Eine solch leblose Figur möchte ich nicht sein - und bin ich auch nicht: Ein abendliches Bier zum Runterkommen schätze ich ebenso wie ein halbes Achterl Wein zur Beruhigung vor einem Auftritt. Danach darf es auch noch mehr sein - im Optimalfall eine Verkostung von elf Schilchersorten in einer weststeirischen Buschenschank.

Die weniger idyllischen Seiten des Rausches habe ich als Kind kennengelernt: Thekensteher, die beim Gang zur Toilette verdächtige Spuren zogen; Stammgäste, die sich beim Heimfahren mit dem Auto überschlugen; Männer, denen die Leberzirrhose das Fleisch vom Körper nagte und die Bäuche blähte. Trinkende Frauen waren bei uns im Gasthaus selten, sie blieben mit ihren Flaschen und ihrem Jammer lieber daheim.

340.000 Menschen sind in Österreich alkoholkrank. Laut OECD konsumiert die österreichische Bevölkerung 12,2 Liter reinen Alkohol pro Kopf und Jahr, nur in Litauen und Estland ist der Durst noch größer. Warnhinweise auf Weinoder Bierflaschen, wie sie Ende April vom EU-Parlament gefordert wurden, haben genauso wenig Effekt wie jene auf Zigarettenpackungen. Wovor sollten sie auch warnen? "Alkohol kann Sie umbringen"? Lächerlich, schließlich gilt für das Trinken noch viel mehr als für alle anderen Suchtmittel: Die Dosis macht das Gift - und der Grat zwischen Genuss und Sucht ist nicht nur schmal, sondern verläuft auch bei jedem anders.
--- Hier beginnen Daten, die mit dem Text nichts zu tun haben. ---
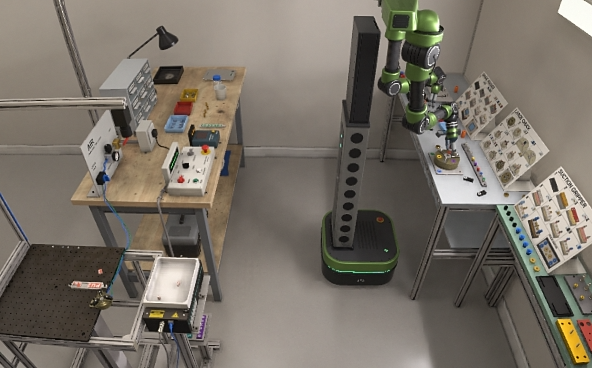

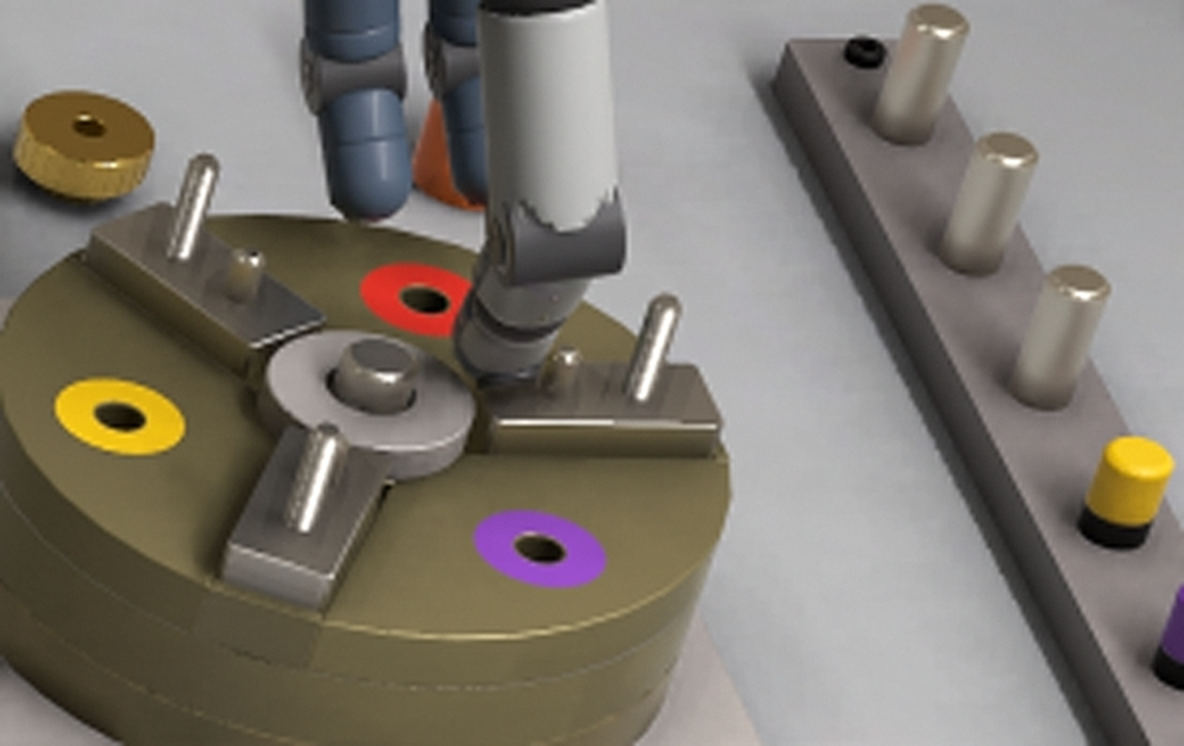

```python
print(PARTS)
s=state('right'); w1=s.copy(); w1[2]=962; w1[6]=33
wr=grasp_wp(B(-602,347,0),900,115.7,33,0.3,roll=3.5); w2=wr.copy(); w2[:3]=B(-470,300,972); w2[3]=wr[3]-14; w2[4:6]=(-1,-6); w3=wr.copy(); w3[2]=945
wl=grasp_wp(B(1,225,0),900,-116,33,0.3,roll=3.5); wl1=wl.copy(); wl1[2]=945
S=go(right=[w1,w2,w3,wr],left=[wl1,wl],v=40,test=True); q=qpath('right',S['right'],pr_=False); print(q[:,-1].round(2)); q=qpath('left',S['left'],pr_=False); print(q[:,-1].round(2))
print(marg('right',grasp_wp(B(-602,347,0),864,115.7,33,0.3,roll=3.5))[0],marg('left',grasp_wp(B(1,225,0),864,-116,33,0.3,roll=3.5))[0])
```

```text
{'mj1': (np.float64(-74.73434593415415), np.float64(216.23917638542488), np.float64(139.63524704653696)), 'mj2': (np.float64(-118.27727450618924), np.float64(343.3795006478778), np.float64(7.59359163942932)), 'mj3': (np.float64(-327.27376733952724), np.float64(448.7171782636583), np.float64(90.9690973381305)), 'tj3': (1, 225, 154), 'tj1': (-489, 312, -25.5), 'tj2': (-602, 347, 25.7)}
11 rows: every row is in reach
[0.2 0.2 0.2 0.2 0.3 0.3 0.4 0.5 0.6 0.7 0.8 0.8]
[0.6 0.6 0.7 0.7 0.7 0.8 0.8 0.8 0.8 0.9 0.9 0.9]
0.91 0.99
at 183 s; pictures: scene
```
Wer wird abhängig - und wer nicht?

Bis heute ist unklar, warum die einen trinken können, ohne abhängig zu werden, und andere nicht. Dass es so etwas wie eine Abhängigkeitspersönlichkeit nicht gibt, gilt jedenfalls seit der Grant-Studie als sicher. Die Untersuchung, für die 268 US-amerikanische Studierende ab 1938 jahrelang begleitet wurden, konnte nur zwei Unterschiede zwischen künftigen Alkoholikern und normal Trinkenden nachweisen: "Der eine bestand darin, dass viele der zukünftigen Alkoholiker sehr viel mehr Alkohol vertragen konnten. Der zweite nachweisbare Unterschied war, dass die zukünftigen Abhängigen öfter in einem sozialen Umfeld aufgewachsen waren, in dem Betrunkenheit unter Erwachsenen toleriert wurde", betont der Berliner Kulturjournalist Daniel Schreiber in seinem persönlich gehaltenen Essay "Nüchtern. Über das Trinken und das Glück".

Im Fall von Schreiber bestand dieses Umfeld aus Freunden, die noch mehr tranken als er selbst, und dem Kunst-und Literaturbetrieb, in dem schweres Trinken "mitunter sogar zum guten Ton gehört", wie er schreibt. Vier Jahre lang trank er pro Abend mehr oder weniger eine Flasche Wein, nicht zu vergessen die Abstürze an den Wochenenden. Dass Trinken und Unglück zusammenhängen, ist für den heute Abstinenten klar. Das "Hintergrundrauschen eines verfehlten Lebens" habe er nur mit einem Glas Wein in der Hand ertragen. Ebenso offensichtlich ist für Schreiber der "gemeinschaftliche Selbstbetrug", mit dessen Hilfe man verdränge, dass Alkoholismus längst eine Volkskrankheit geworden sei. "Wein-, Winzer- und Terroirkennertum, kumpelhafte Wochenendabstürze oder kollegiales Feierabendtrinken - alles, nur kein Alkoholismus", ätzt Schreiber.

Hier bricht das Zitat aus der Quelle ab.